I remember that drama.
It is depressing that I have to agree with this article.
The most depressing thing about the article is the assertion that the Chrono series is probably dead. Myself, I want one more attempt and a proper sequel, not an “elseworld” story. And the Schala story could be handled better. Cross may have tried to tie up that loose end but there still isn’t any closure for the character of Magus.
There’s so much that’s great about Chrono Cross that its failings are that much more crushing… The main problem being that characteristic PSX RPG sluggishness that can’t even be fixed by the inclusion of a fast-forward button.
This article really hit home for me. I rushed out to buy CC on day 1, and played it pretty much non-stop, but the entire ending sequence really soured me on the game. It practically made it retroactively not fun.
But then, a few years ago, I gave it another shot, and loved the game for what it was. Come to think of it, the same thing happened with FFVIII. I haven’t yet convinced myself to give Xenogears another shot, though.
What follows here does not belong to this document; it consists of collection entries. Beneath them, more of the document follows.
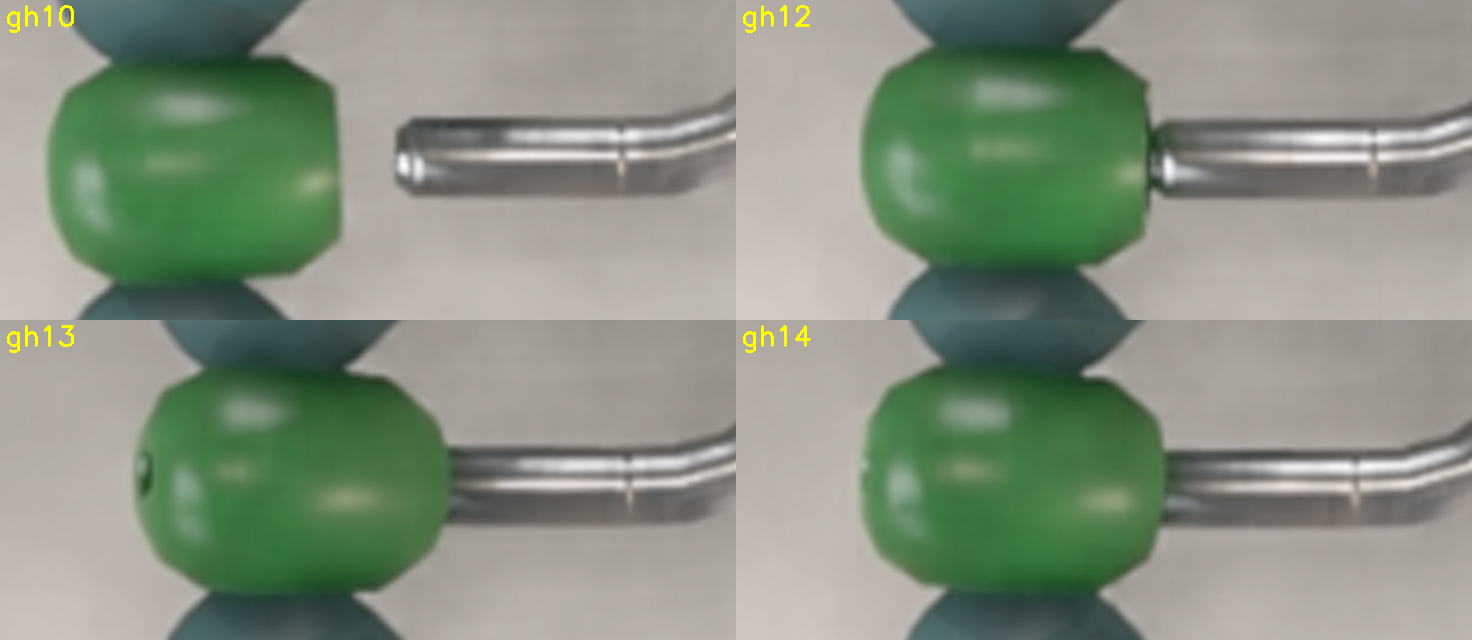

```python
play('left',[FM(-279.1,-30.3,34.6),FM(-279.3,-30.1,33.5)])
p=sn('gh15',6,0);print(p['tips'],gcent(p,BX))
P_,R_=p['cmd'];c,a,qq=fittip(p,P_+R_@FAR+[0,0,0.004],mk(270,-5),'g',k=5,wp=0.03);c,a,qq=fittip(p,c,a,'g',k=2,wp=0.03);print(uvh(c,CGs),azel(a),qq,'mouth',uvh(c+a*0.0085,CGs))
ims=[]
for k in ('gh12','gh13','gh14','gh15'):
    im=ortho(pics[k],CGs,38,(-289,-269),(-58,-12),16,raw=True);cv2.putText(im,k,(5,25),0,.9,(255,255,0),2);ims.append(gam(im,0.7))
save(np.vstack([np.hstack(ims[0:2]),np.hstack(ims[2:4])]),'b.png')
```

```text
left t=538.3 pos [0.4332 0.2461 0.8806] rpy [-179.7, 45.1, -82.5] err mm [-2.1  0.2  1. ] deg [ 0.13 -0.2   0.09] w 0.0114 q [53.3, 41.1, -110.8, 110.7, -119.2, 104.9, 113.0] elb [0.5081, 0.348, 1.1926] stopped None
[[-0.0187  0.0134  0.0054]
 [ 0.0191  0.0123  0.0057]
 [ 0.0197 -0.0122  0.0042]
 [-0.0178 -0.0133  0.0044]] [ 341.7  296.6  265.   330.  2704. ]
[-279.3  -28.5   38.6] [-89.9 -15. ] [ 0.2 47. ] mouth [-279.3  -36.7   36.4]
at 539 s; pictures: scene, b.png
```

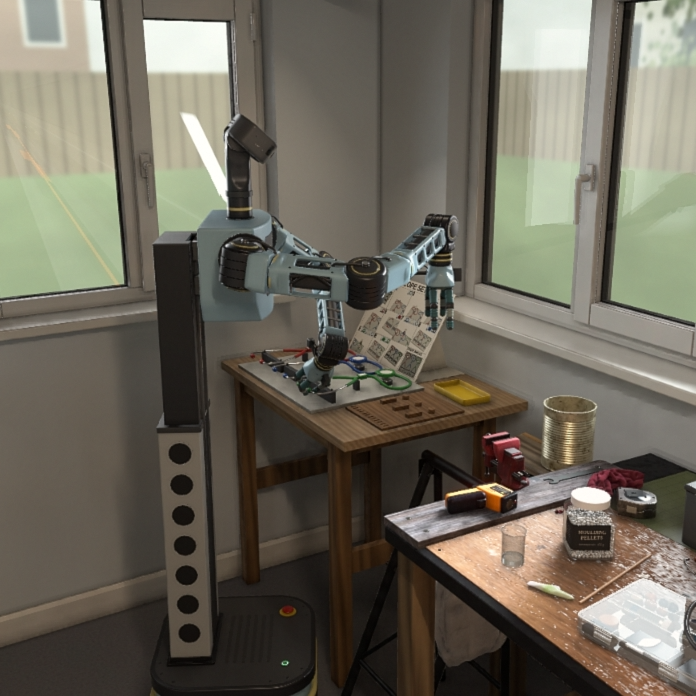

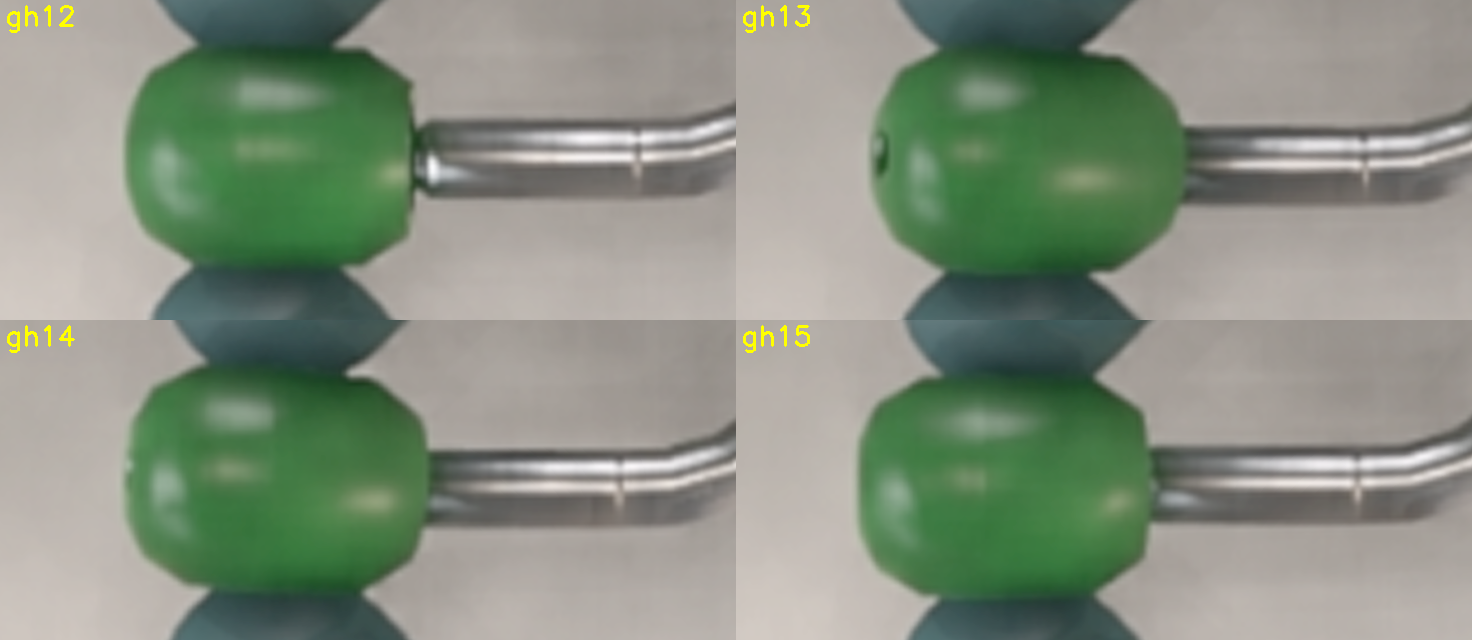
My opinion of CC has been a bumpy one. When I first played through it I was amazed. The atmosphere the games creates (graphically and sonically), the battle system, and the plot were all top notch. However as I was given time to ponder the game I had just played I started to become offended by the choices made regarding CT’s involvement CC. This article’s commentary on it was spot on. So my opinion of the game dropped from A level to more like a B-. A couple summers ago I took it out for old time’s sake since I didn’t have anything better to do. I didn’t finish the play through. I stopped sometime before the poo hit the fan a little over half way through. What I realized is that the first part of the game really IS a true sequel to CT in it’s approach. It is magical and wondrous. If only that had been kept up.
I tend to pretend these days that Chrono Cross isn’t really even related to Chrono Trigger. Really, they are two VERY separate games, and this article does a good job of pointing that out.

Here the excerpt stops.